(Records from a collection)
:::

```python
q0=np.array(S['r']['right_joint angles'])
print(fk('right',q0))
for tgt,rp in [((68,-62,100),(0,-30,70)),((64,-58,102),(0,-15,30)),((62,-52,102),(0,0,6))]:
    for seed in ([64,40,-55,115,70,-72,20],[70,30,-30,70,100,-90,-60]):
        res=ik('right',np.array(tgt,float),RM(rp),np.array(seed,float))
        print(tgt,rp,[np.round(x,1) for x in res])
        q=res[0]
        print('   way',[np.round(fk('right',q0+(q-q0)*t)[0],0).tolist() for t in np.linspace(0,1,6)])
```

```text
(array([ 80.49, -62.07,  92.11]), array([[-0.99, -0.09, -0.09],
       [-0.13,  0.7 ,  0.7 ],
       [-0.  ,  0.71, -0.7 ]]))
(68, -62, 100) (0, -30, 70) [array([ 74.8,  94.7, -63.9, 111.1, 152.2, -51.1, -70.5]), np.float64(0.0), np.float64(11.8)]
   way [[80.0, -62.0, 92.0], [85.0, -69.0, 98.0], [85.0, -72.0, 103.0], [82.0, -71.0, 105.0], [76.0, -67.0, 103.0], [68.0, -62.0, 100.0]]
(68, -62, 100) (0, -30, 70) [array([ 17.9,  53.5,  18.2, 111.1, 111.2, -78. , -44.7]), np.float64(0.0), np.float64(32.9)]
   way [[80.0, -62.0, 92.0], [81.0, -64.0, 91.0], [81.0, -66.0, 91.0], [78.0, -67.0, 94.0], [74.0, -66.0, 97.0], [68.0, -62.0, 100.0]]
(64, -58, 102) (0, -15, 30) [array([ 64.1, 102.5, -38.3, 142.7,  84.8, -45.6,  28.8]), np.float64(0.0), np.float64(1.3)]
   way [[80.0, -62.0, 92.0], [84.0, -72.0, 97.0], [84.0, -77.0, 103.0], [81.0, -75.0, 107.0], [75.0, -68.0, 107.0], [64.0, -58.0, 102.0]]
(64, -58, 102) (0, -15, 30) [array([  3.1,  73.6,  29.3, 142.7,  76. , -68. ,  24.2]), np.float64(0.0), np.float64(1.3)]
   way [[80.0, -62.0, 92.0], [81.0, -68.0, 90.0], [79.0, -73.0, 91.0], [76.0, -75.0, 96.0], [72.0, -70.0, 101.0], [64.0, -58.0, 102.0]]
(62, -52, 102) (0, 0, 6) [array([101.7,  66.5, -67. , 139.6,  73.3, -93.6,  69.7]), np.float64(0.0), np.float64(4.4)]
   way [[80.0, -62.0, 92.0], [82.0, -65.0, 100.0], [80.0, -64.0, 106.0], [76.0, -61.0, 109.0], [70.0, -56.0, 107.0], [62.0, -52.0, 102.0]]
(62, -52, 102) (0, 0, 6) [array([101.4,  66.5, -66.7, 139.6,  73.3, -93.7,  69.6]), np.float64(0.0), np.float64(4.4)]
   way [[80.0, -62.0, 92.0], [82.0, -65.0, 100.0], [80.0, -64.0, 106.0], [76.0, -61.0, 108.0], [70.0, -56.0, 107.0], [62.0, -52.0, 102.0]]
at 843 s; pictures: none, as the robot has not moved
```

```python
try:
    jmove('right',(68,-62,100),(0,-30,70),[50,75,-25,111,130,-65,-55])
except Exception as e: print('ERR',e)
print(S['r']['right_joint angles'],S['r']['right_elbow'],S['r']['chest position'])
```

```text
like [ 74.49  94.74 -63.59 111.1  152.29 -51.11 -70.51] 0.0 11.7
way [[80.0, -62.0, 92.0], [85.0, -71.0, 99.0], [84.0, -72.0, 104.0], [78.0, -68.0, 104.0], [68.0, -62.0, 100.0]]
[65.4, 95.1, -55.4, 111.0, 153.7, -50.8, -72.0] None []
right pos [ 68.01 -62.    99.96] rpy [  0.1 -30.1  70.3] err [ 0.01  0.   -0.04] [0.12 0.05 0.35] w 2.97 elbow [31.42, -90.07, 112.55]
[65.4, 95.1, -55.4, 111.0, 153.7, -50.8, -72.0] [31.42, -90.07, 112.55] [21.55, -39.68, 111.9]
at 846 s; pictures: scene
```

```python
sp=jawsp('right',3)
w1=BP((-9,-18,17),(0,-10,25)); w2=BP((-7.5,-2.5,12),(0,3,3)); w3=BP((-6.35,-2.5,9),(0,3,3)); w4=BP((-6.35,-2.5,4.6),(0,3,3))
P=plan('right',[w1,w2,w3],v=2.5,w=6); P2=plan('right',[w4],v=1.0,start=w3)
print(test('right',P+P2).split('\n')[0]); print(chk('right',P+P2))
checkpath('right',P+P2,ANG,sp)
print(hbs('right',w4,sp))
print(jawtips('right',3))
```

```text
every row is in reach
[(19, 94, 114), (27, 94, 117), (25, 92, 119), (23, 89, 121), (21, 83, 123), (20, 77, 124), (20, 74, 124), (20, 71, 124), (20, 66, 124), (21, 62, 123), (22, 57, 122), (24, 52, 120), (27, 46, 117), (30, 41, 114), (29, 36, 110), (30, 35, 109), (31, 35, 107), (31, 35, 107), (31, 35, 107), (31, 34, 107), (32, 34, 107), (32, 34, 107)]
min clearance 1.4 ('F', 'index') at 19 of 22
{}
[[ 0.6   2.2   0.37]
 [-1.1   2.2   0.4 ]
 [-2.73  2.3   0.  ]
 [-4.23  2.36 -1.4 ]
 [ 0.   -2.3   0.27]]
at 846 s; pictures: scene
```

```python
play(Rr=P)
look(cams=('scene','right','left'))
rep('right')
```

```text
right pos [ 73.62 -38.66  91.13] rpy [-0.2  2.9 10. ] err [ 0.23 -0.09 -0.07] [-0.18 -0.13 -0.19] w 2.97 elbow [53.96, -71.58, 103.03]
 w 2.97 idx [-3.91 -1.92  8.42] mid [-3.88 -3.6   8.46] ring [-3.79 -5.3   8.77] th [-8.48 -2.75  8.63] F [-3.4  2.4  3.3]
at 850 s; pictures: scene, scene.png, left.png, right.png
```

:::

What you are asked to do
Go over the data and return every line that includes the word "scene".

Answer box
at 846 s; pictures: scene
at 846 s; pictures: scene
look(cams=('scene','right','left'))
at 850 s; pictures: scene, scene.png, left.png, right.png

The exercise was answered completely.